The house was dark, or maybe it was just my mood that made it seem that way. I guess it was always dark inside, but any other day I would've laughed and shrugged my shoulders the way her mother hates and taken a peek at the noisy pet bird. I probably wouldn't have noticed the empty darkness.

Today the stairs felt larger as I climbed them. My mother was behind me. Someone showed us the way to her room, but it wasn't her room. I knew her room. We passed it by. Was the door open? Could I see inside to the open area on the smooth, wooden floor where I'd slept next to her bed that night so long ago?

I'd awakened in the middle of the night, sat up, and Pooh had scurried across the floor and positioned herself on my pillow. I couldn't get that dog to move for the longest time.
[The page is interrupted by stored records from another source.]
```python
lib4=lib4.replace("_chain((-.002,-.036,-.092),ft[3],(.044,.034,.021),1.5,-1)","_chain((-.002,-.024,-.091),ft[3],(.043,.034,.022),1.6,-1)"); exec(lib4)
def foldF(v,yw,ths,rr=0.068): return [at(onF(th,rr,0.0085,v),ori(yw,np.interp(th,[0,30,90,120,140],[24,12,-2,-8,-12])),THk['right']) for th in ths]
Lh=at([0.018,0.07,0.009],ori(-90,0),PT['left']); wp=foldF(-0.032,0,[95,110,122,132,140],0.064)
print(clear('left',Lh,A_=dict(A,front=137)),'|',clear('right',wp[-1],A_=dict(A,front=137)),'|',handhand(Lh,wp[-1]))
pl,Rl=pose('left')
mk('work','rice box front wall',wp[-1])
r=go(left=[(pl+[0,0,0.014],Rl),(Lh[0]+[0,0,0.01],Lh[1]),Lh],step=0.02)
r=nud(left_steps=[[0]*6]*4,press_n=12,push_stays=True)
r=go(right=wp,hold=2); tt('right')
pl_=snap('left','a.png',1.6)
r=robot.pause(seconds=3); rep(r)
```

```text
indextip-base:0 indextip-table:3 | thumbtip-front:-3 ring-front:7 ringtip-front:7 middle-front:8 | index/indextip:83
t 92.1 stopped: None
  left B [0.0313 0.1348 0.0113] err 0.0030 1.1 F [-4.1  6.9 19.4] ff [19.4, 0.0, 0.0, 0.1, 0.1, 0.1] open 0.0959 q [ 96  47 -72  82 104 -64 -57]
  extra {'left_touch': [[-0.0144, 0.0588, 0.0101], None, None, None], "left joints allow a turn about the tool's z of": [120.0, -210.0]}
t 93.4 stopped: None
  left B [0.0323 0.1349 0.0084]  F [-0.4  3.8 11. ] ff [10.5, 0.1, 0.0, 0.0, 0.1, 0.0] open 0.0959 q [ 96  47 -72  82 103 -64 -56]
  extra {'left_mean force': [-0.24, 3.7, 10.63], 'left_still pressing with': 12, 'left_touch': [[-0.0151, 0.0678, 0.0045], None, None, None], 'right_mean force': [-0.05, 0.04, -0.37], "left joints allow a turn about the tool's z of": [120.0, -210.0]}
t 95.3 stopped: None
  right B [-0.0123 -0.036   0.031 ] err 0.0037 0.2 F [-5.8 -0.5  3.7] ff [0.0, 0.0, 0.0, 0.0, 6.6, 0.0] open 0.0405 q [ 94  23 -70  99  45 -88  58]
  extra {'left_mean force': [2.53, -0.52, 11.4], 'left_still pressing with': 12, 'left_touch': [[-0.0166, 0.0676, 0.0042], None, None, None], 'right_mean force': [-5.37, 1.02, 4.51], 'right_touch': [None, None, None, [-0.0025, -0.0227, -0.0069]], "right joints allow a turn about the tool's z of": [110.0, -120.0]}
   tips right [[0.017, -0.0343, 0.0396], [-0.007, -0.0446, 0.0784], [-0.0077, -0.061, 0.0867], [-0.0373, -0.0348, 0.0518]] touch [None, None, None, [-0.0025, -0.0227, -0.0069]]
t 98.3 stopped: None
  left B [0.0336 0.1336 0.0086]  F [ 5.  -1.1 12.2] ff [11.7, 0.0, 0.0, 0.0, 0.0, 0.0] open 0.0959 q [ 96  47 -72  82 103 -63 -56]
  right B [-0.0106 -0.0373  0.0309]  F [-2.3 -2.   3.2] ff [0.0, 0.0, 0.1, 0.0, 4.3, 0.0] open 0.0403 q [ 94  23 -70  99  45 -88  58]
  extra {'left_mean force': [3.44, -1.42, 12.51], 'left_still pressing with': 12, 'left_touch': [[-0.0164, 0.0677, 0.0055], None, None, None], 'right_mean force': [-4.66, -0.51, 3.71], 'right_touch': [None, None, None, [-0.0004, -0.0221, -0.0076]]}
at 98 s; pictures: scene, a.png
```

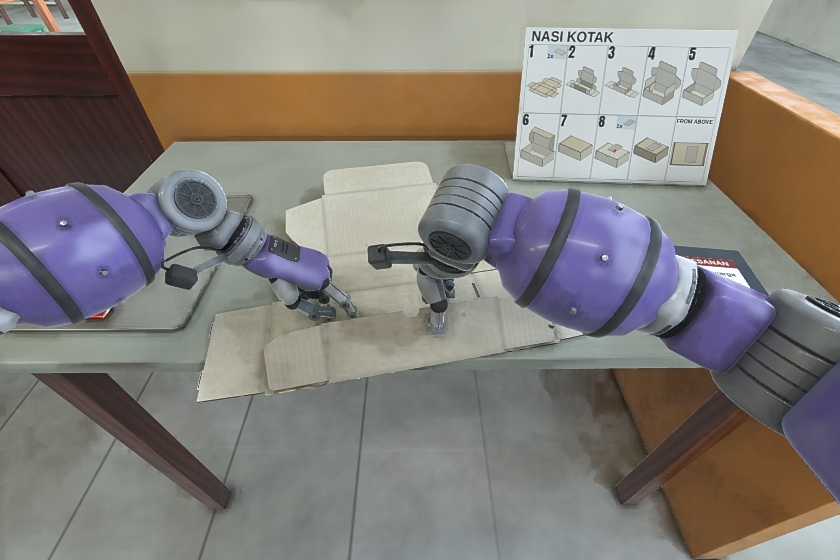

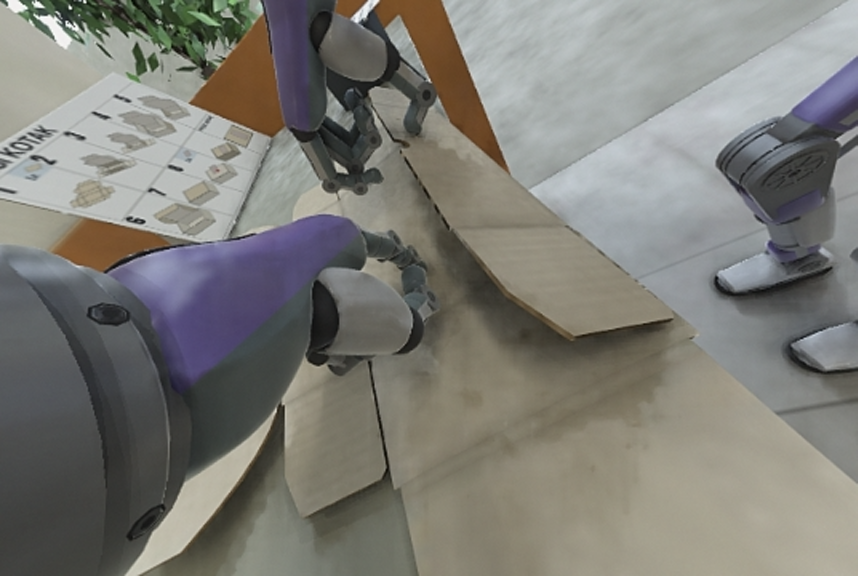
I couldn't make much noise, because if I woke up her parents, we'd get in trouble for letting Pooh upstairs. We'd snuck her up. I couldn't wake my friend, because she was sleeping too deeply. I could hear her breathing.

She had always had trouble breathing ever since I'd known her. Sometimes she'd break into the worst fits of coughing. They didn't scare me, though, because I was used to them, but I hadn't seen her in a long time. It'd been ages since I'd seen her face turn red and had heard her cough. It'd been months and months since I'd really talked to her. I'd come to visit her because it had been so long. I missed her.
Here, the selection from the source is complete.